A sepoy became a non-commissioned officer after twenty years of service and a commissioned officer at the age of about fifty-five. The highest post that he could reach was that of Subedar-Major or Risaldar-Major. Such unfavorable terms of service found neither evoke loyalty nor produce any sense of discipline in the sepoy army. Sir Henry Lawrence had the foresight to strike a note of warning against this system. “The question is only whether justice is to be gracefully conceded or violently seized.”


The high caste Brahmanas and Rajputs of Avadh, North-Western provinces and Bihar (present Uttar Pradesh and Bihar) who were recruited in large numbers to the Bengal army, were very particular in observing their caste rules and regulations.
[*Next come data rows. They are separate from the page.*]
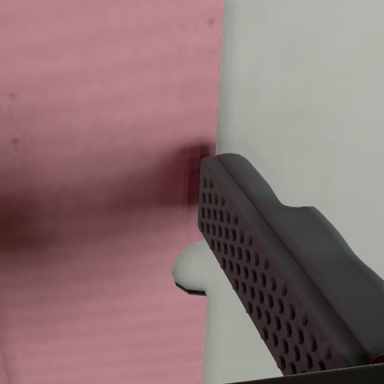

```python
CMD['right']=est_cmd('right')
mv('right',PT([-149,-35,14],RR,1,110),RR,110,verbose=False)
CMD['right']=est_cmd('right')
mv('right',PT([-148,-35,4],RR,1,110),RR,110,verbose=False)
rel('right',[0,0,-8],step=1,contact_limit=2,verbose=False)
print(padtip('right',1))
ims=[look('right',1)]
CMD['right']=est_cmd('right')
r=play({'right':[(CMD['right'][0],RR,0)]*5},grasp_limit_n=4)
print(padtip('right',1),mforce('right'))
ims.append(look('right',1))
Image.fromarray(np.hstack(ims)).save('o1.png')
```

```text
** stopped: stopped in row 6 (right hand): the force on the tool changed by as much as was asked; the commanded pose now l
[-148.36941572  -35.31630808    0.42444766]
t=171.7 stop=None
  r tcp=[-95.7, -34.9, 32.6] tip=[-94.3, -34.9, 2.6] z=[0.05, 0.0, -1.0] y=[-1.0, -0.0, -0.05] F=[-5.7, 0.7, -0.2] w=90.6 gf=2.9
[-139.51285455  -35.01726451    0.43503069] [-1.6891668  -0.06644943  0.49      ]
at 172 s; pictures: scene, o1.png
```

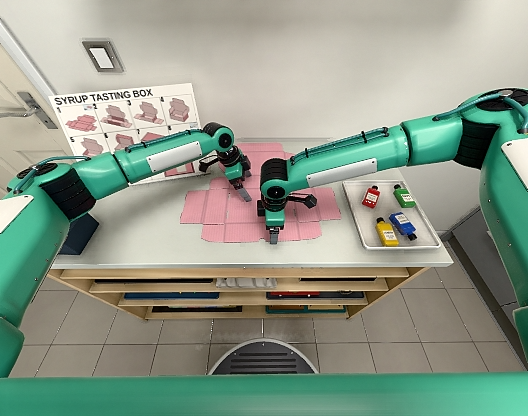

Even while camping they would have their own separate cooking pots and lotas. When, during the Sikh Wars, Sir Harry Smith lost his baggage and the three regiments under his command lost their lotas and cooking pots, the sepoys preferred to remain hungry for twenty-four hours rather than partake of the meals prepared by men of  castes. 

       3. SERVICE RULES :

In 1824, the 47th Regiment refused to serve in Burma and was disbanded. Again, the 38th Regiment refused to serve in Burma in 1852. The sepoys particularly objected the passing in 1856 of the General Service Enlistment Act by which every recruit had to serve wherever required and not in India alone. They also resented the government order which stopped the practice of sepoys being invalidated after fifteen years service. 

According to the new rule,  a sepoy was not permitted to retire on invalid pension but was retained with the colours and employed on ordinary cantonment duty. The sepoy had thus to serve in the army for a longer period and, if necessary outside India. These two fundamental changes in the rules of recruitment created sharp discontent.


British historians have expressed the view that one of the causes of the Great Revolt of 1857 was the disparity in numbers between European and Indian troops (2,33,000) Indian and 45,322 British soldiers and the faulty distribution of troops. They have pointed out that Delhi and Allahabad were held by sepoys and except for some British troops at Danapur, there were no British soldiers between Allahabad and Calcutta. It is true that the disparity in numbers and the faulty deployment of troops facilitated the spread of the Revolt, but then this could hardly be regarded as one of its causes. The main impulse for the revolt sprang from the growing momentum of discontent.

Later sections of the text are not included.